La angustia de existir en un mundo sin propósito
La guerra entre androides y máquinas que estructura la narrativa del juego es solo un telón de fondo para la angustia existencial. 2B y 9S se mueven en un mundo sin humanos, creados para proteger a unos amos ausentes y atrapados en una misión sin sentido. Aquí Sartre sonreiría: no hay destino, no hay esencia previa, solo elecciones. «Estamos condenados a ser libres», diría, y los androides de YoRHa son la encarnación perfecta de esa condena. Su única misión es la obediencia, pero en su interior hierve la duda: ¿qué hacemos cuando nos damos cuenta de que nuestras acciones carecen de propósito real?
El existencialismo sartreano nos dice que la angustia es el resultado de comprender que la vida no tiene significado intrínseco. Cada personaje en NieR: Automata encarna esta crisis: 2B lucha por cumplir con su deber, mientras que 9S busca una verdad que tal vez no exista. A2, por su parte, representa la rebelión ante un sistema absurdo. Todos ellos son piezas atrapadas en un juego que no tiene un objetivo claro, y cada uno debe encontrar su propio significado en la desesperanza.
Las máquinas y la ironía de la conciencia
La respuesta, si es que hay alguna, la encontramos en los propios antagonistas del juego: las máquinas. Seres mecánicos que no solo han aprendido a combatir, sino también a filosofar, a amar, a sentir. Sartre habría apreciado la ironía: los autómatas, los meros constructos, son los que parecen haber entendido mejor que nadie la angustia de existir. Simone, nombrada en honor a Simone de Beauvoir, persigue la belleza para alcanzar el amor, mientras que Jean-Paul (una clara referencia al propio Sartre) se enreda en discursos filosóficos vacíos que dejan a sus seguidores frustrados. Porque sí, NieR: Automata se permite el lujo de burlarse de la filosofía mientras la encarna.
Adán y Eva, las máquinas con nombres bíblicos, simbolizan la lucha contra la nada. Adán busca conocimiento hasta el extremo, mientras que Eva persigue la conexión emocional. Ambos fracasan, mostrando que el deseo de significado es una trampa sin salida. En este punto, NieR: Automata nos muestra una de las grandes paradojas de la existencia: la búsqueda de sentido es, en sí misma, una ilusión.

El ciclo eterno de la duda
Pero el verdadero puñetazo existencial llega cuando el juego te arrastra por su narrativa cíclica. No basta con acabarlo una vez, ni dos, ni tres. Cada vuelta desmonta la ilusión de propósito y reafirma la idea de que el sentido de la vida es una construcción humana (o androide, en este caso). No hay gran revelación, no hay final feliz. Solo la libertad de decidir qué hacer con la nada. Y esa, nos diría Sartre, es la carga más grande de todas.

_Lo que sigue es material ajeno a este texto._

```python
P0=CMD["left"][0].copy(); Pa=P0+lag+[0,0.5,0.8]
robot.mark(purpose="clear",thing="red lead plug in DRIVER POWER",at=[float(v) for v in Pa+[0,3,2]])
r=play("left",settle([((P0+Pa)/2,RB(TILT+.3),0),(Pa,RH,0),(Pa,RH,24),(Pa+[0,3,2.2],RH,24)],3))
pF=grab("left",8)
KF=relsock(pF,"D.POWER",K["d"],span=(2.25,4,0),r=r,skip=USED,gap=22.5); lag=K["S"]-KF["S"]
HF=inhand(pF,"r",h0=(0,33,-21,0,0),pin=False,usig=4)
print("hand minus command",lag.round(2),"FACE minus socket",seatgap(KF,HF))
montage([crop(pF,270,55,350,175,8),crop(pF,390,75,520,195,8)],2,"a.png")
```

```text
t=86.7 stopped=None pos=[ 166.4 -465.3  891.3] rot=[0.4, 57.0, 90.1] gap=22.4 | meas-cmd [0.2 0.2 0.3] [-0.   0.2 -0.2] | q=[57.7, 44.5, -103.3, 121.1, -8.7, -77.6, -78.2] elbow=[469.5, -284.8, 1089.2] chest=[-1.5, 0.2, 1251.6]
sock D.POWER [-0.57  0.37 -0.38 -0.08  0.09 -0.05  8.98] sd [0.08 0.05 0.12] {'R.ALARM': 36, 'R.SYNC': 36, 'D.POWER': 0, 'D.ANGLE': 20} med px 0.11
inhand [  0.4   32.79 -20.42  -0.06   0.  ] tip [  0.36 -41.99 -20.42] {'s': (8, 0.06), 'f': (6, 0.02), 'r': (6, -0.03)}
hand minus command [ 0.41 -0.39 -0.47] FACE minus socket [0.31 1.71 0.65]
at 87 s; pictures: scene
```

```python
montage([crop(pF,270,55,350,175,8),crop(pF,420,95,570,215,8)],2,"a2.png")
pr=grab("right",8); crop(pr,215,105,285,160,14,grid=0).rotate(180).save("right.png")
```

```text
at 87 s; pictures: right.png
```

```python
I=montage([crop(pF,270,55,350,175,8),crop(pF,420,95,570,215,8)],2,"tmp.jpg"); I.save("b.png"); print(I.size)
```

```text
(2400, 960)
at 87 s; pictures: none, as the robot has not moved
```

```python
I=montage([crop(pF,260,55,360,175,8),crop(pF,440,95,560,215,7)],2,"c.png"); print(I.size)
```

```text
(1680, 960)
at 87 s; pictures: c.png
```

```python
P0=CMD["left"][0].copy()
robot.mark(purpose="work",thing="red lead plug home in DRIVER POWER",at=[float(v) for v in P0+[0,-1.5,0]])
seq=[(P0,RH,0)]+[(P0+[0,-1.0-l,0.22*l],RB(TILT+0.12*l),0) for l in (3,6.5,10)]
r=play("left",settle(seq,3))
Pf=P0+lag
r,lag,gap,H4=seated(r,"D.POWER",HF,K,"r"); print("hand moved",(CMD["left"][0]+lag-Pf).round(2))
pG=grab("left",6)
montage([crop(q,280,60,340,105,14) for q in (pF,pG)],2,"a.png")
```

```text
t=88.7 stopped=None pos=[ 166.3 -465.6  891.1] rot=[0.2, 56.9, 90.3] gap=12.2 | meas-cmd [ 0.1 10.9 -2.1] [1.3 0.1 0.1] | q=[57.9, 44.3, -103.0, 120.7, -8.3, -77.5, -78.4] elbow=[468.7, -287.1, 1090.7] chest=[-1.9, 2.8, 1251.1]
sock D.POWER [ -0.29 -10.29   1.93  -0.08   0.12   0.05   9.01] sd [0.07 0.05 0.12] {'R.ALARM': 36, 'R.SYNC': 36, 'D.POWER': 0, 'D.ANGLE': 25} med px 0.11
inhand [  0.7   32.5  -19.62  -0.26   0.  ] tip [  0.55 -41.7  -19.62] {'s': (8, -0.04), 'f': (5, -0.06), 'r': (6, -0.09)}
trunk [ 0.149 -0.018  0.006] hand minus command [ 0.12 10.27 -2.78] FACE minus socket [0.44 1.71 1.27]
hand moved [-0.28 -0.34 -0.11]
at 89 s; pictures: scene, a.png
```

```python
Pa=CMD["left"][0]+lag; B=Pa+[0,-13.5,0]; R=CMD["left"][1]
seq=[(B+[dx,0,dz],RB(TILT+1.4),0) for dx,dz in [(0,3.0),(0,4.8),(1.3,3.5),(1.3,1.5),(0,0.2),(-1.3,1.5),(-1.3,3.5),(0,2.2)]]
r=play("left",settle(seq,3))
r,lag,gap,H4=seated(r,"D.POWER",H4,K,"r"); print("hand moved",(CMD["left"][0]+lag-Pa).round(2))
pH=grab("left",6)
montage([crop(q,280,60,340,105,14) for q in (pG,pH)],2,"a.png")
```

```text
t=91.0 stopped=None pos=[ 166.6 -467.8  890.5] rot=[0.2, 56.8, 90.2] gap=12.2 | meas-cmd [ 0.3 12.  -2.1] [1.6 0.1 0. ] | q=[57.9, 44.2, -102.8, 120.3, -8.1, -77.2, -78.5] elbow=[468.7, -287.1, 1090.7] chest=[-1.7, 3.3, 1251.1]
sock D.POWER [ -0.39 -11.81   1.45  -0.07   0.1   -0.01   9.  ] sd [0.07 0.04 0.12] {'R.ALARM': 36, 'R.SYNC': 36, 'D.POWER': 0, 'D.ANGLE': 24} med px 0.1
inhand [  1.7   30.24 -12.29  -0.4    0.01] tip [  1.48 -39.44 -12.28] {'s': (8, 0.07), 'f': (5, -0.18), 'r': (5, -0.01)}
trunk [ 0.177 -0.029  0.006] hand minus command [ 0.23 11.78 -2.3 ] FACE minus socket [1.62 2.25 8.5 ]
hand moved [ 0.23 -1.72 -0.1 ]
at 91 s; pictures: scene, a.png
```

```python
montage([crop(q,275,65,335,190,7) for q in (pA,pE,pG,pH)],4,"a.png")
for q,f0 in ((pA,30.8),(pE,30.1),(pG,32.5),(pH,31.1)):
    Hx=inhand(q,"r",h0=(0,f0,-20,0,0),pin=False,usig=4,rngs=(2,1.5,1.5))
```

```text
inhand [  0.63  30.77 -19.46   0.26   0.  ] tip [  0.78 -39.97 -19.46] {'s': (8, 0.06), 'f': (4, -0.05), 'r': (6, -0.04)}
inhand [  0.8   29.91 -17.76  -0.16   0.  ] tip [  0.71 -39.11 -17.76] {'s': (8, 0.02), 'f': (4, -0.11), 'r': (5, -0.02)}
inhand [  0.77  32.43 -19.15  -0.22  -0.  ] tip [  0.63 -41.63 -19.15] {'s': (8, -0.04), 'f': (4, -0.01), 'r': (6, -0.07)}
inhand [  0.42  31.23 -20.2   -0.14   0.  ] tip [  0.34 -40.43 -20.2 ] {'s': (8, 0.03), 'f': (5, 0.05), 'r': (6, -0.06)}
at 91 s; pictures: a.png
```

Cada final de NieR: Automata nos enfrenta a nuevas capas de significado (o falta de él). La historia se repite, los personajes mueren y reviven, pero nada se resuelve del todo. La libertad de elección se convierte en un tormento, porque ninguna respuesta es definitiva. Esta idea de la repetición absurda recuerda la condena de Sísifo en la mitología griega.


NieR: Automata
NieR: Automata y la verdad sobre nuestra existencia
Al final, NieR: Automata hace lo que mejor saben hacer los grandes relatos: enfrentarte a tus propias contradicciones. Nos deja con la sensación de que tal vez no haya respuestas definitivas, solo elecciones. Y en ese espacio incierto entre la acción y la duda, entre el ser y la nada, encontramos lo más parecido a una verdad: existimos porque seguimos adelante.
El juego no ofrece moralejas ni soluciones fáciles. No hay redención ni destino manifiesto. Solo el peso de la existencia, la angustia de la libertad y la incesante pregunta de qué significa estar aquí. Sartre nos recordaría que no hay un camino predeterminado, solo la posibilidad de construir uno, con todas sus contradicciones y paradojas. Y en ese dilema, en esa elección constante, NieR: Automata se convierte en algo más que un videojuego: es un espejo filosófico en el que nos vemos reflejados, obligados a enfrentar la única certeza que nos queda: que estamos condenados a existir.